Here’s How Republicans Can Take Over the Senate

There are many opportunities for GOP pickups in states where Democrats are weak.

The opening session of the 113th Congress.(Rick Bloom)

photo of Charlie Cook
August 1, 2013

One difference between professional athletes and fans, and between coaches and cheerleaders, is that while all of them see opportunities for their teams, the athletes and coaches are more likely to also see, and at least privately acknowledge, potential pitfalls. The 2014 Senate races, which are really a fight over who will hold the majority in the chamber, provide plenty of pitfalls for political professionals in both parties to worry about.

On its face, the math certainly creates opportunities for Republicans. Twenty Democratic seats are up in 2014, compared with only 15 for Republicans, although by the time of the election the numbers will be 21 and 14. (That’s because the New Jersey seat of the late Democrat Frank Lautenberg is now held by appointed Republican Jeffrey Chiesa, and it will almost certainly flip back to the Democrats in October.) As a result, while the current 54-46 partisan split (with independents Angus King of Maine and Bernie Sanders of Vermont caucusing with Democrats) means that Republicans need only a five-seat gain to reach a majority, the bar will be raised to six seats after the New Jersey special election. So, for the sake of discussion, let’s assume that Democrats will have 21 seats to defend and that Republicans will need a six-seat gain.

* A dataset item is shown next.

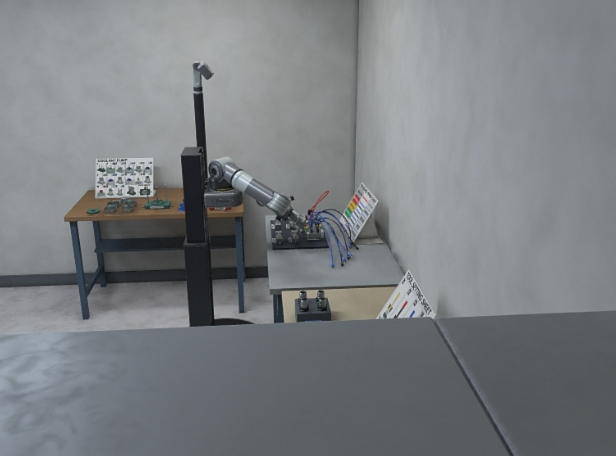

Here is how the math works. Democrats have 34 seats that aren’t up in 2014. Of the 21 that are up, seven are sure bets, meaning that Democrats can count on 41 seats going into the election. Republicans have 31 seats that aren’t up, plus 11 more on the ballot next year that are done deals. That means Republicans can count on 42 seats. Democrats currently have a clear edge in four races: Edward Markey in Massachusetts, Brian Schatz in Hawaii, Jeanne Shaheen in New Hampshire, and Mark Udall in Colorado. Republicans have one analogous incumbent—Susan Collins in Maine. That brings the Democrats up to 45 seats they can feel comfortable about, to the Republicans’ 43.

 

Next, let’s look at the expected-loss category. Republicans don’t have any seats that currently look like goners. In contrast, Democrats have three—the open seats in Montana, South Dakota, and West Virginia. Of course, surprises can occur; that’s what elections are for, but they would be true upsets in these states. Pushing those three into the GOP column puts the new Senate breakdown at 45 Democrats to 46 Republicans.

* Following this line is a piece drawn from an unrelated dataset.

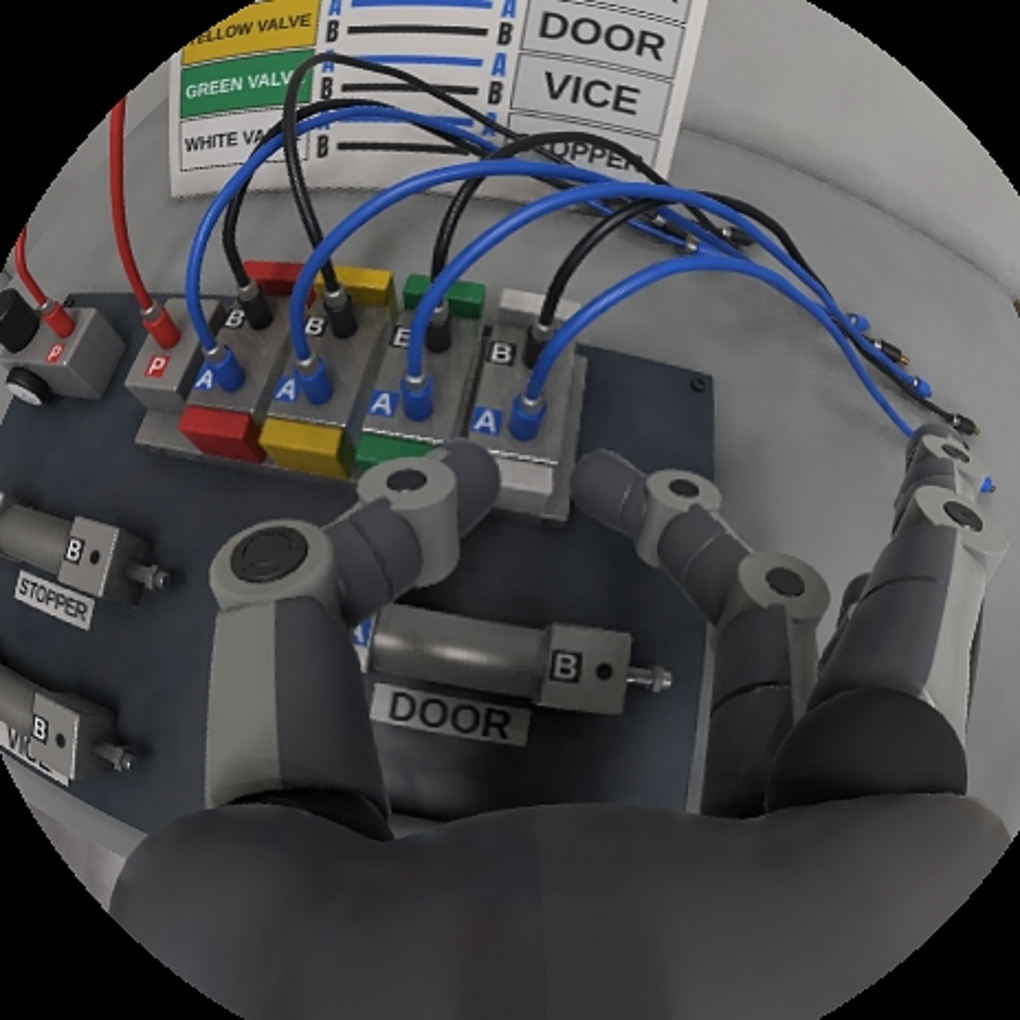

Then there are the races that are competitive but where the party now holding the seat has a clear advantage, although it’s an advantage that could evaporate if the opposition party fields a strong candidate. Republicans have no seats in this column, while Democrats have three—the Minnesota race featuring incumbent Al Franken, and the open seats in Iowa and Michigan. The real coup would be if Republicans can lure House Ways and Means Committee Chairman Dave Camp into running in the Motor State. Camp will be term-limited out of his current chairmanship after this Congress, making a Senate race potentially more enticing to him. For now, all three seats tilt Democratic, giving the party a 48-46 edge.

That brings us to the final half-dozen seats, four held by Democrats and two by Republicans. For Democrats to keep their majority with 50 seats (Vice President Joe Biden would break a 50-50 tie), they must win two of the six. In four of the races, Democratic incumbents will face stiff challenges: Mark Begich of Alaska, Kay Hagan of North Carolina, Mary Landrieu of Louisiana, and Mark Pryor of Arkansas. Republicans have two seats in this category—the one held by Minority Leader Mitch McConnell in Kentucky and the open Georgia seat.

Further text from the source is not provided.